Infusing Knowledge into the Textual Entailment Task Using Graph Convolutional Networks (original) (raw)
2020, Proceedings of the ... AAAI Conference on Artificial Intelligence
Textual entailment is a fundamental task in natural language processing. Most approaches for solving this problem use only the textual content present in training data. A few approaches have shown that information from external knowledge sources like knowledge graphs (KGs) can add value, in addition to the textual content, by providing background knowledge that may be critical for a task. However, the proposed models do not fully exploit the information in the usually large and noisy KGs, and it is not clear how it can be effectively encoded to be useful for entailment. We present an approach that complements text-based entailment models with information from KGs by (1) using Personalized PageRank to generate contextual subgraphs with reduced noise and (2) encoding these subgraphs using graph convolutional networks to capture the structural and semantic information in KGs. We evaluate our approach on multiple textual entailment datasets and show that the use of external knowledge helps the model to be robust and improves prediction accuracy.
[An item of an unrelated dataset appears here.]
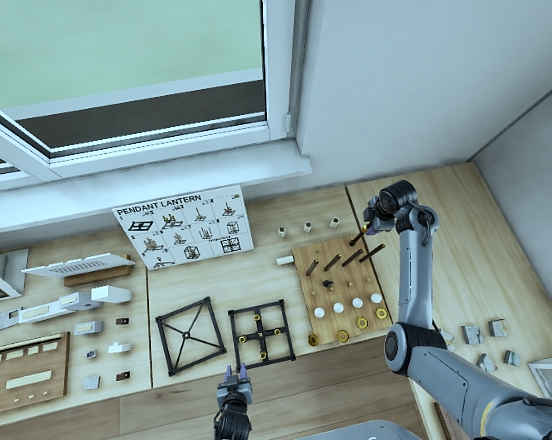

This is particularly evident in the challenging Break-ingNLI dataset, where we see an absolute improvement of 5-20% over multiple text-based entailment models. 1 Introduction Given two natural language sentences, a premise P and a hypothesis H, the textual entailment task-also known as natural language inference (NLI)-consists of determining whether the premise entails, contradicts, or is neutral with respect to the given hypothesis (MacCartney and Manning 2009). In practice, this means that textual entailment is characterized as either a threeclass (ENTAILS/NEUTRAL/CONTRADICTS) or a two-class (ENTAILS/NEUTRAL) classification problem (Bowman et al. 2015; Khot, Sabharwal, and Clark 2018). Performance on the textual entailment task can be an indicator of whether a system, and the models it uses, are able to reason over text. This has tremendous value for modeling the complexities of human-level natural language understanding, and in aiding systems tuned for downstream tasks such as question answering (Harabagiu and Hickl 2006).